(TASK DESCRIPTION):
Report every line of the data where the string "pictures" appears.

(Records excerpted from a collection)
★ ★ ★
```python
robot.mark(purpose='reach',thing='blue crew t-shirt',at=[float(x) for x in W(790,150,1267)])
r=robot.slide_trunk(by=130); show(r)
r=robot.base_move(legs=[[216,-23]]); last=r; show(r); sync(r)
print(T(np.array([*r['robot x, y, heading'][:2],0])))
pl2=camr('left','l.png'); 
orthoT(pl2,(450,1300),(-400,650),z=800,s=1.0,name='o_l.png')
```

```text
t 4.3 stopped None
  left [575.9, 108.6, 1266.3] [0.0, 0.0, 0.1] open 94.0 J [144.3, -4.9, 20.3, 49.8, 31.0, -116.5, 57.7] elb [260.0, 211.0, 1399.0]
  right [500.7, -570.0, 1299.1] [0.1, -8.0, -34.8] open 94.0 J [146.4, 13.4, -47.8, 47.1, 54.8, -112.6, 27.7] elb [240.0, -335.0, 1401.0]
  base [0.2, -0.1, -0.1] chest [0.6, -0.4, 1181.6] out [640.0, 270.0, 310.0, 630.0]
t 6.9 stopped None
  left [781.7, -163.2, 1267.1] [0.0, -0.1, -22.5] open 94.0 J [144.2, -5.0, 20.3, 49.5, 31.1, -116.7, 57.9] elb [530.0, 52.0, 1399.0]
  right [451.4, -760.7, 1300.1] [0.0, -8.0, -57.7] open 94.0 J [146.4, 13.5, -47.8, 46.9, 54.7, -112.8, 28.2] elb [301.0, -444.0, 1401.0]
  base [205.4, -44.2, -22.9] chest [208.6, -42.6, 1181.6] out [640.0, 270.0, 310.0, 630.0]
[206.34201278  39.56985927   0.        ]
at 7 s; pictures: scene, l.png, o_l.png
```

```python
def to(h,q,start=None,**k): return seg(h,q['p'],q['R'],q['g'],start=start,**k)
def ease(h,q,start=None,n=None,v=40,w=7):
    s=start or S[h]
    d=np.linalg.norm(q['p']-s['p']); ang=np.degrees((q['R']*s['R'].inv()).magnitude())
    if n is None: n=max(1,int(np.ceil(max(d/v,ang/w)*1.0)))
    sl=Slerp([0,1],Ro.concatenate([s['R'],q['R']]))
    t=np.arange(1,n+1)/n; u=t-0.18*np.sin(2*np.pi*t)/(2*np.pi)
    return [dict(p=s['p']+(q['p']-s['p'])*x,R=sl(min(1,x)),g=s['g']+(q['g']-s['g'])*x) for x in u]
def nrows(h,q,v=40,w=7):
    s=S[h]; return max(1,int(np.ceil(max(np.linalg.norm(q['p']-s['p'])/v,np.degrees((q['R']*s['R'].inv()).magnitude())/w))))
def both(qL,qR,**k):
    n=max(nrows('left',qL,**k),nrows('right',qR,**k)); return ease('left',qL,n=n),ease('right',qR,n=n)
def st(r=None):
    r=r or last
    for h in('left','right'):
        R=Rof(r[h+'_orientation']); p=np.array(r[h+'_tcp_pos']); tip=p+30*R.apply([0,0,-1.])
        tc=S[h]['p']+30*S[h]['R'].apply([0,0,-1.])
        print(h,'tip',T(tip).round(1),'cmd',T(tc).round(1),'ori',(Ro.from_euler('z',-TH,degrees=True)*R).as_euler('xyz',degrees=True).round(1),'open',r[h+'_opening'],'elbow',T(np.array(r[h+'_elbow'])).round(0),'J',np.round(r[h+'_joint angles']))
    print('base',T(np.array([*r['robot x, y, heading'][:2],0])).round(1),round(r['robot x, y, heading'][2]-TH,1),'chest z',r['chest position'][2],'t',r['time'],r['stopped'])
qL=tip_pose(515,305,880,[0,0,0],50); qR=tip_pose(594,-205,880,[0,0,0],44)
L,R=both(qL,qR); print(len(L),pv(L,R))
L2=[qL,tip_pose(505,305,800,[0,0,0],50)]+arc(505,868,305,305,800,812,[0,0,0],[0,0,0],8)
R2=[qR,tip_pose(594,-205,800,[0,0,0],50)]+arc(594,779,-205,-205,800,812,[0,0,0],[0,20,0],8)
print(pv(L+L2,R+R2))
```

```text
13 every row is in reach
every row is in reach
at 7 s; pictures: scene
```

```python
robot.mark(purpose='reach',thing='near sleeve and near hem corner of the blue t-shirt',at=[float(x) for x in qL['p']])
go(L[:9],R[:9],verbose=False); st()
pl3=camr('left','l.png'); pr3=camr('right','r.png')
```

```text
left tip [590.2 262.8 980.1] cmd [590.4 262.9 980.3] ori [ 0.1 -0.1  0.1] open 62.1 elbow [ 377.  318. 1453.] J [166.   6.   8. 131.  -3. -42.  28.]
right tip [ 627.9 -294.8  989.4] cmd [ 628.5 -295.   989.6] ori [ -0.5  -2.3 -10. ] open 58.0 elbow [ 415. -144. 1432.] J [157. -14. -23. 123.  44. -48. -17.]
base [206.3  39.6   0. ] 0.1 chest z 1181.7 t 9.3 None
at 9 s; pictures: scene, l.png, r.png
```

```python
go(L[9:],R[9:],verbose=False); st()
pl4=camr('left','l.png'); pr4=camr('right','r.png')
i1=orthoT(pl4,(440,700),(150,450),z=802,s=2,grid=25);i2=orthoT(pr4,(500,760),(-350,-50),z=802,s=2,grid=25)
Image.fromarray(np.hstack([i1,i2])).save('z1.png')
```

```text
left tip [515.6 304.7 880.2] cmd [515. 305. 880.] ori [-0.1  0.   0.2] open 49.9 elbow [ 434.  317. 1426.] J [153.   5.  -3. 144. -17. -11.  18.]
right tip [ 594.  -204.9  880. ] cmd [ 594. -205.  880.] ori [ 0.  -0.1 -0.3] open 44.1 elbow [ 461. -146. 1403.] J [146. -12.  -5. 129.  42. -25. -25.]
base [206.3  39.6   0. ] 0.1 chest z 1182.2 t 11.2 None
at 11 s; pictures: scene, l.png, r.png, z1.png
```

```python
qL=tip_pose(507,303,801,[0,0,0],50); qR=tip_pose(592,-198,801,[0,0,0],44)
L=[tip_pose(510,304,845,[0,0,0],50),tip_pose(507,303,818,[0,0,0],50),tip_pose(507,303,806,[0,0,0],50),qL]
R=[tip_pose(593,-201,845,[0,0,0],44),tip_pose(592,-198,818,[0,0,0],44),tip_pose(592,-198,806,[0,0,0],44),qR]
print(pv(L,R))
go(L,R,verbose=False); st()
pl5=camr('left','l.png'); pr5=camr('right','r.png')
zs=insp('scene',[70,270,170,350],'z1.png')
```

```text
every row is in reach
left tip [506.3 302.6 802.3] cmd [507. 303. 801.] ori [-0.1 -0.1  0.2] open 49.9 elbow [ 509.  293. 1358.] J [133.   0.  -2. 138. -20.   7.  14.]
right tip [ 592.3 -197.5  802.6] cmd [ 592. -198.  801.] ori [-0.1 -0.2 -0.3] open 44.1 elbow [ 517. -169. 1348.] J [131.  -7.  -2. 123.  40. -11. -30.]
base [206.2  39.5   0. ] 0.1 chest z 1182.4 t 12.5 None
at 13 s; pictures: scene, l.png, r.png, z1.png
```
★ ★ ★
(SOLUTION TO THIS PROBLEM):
at 7 s; pictures: scene, l.png, o_l.png
at 7 s; pictures: scene
at 9 s; pictures: scene, l.png, r.png
at 11 s; pictures: scene, l.png, r.png, z1.png
at 13 s; pictures: scene, l.png, r.png, z1.png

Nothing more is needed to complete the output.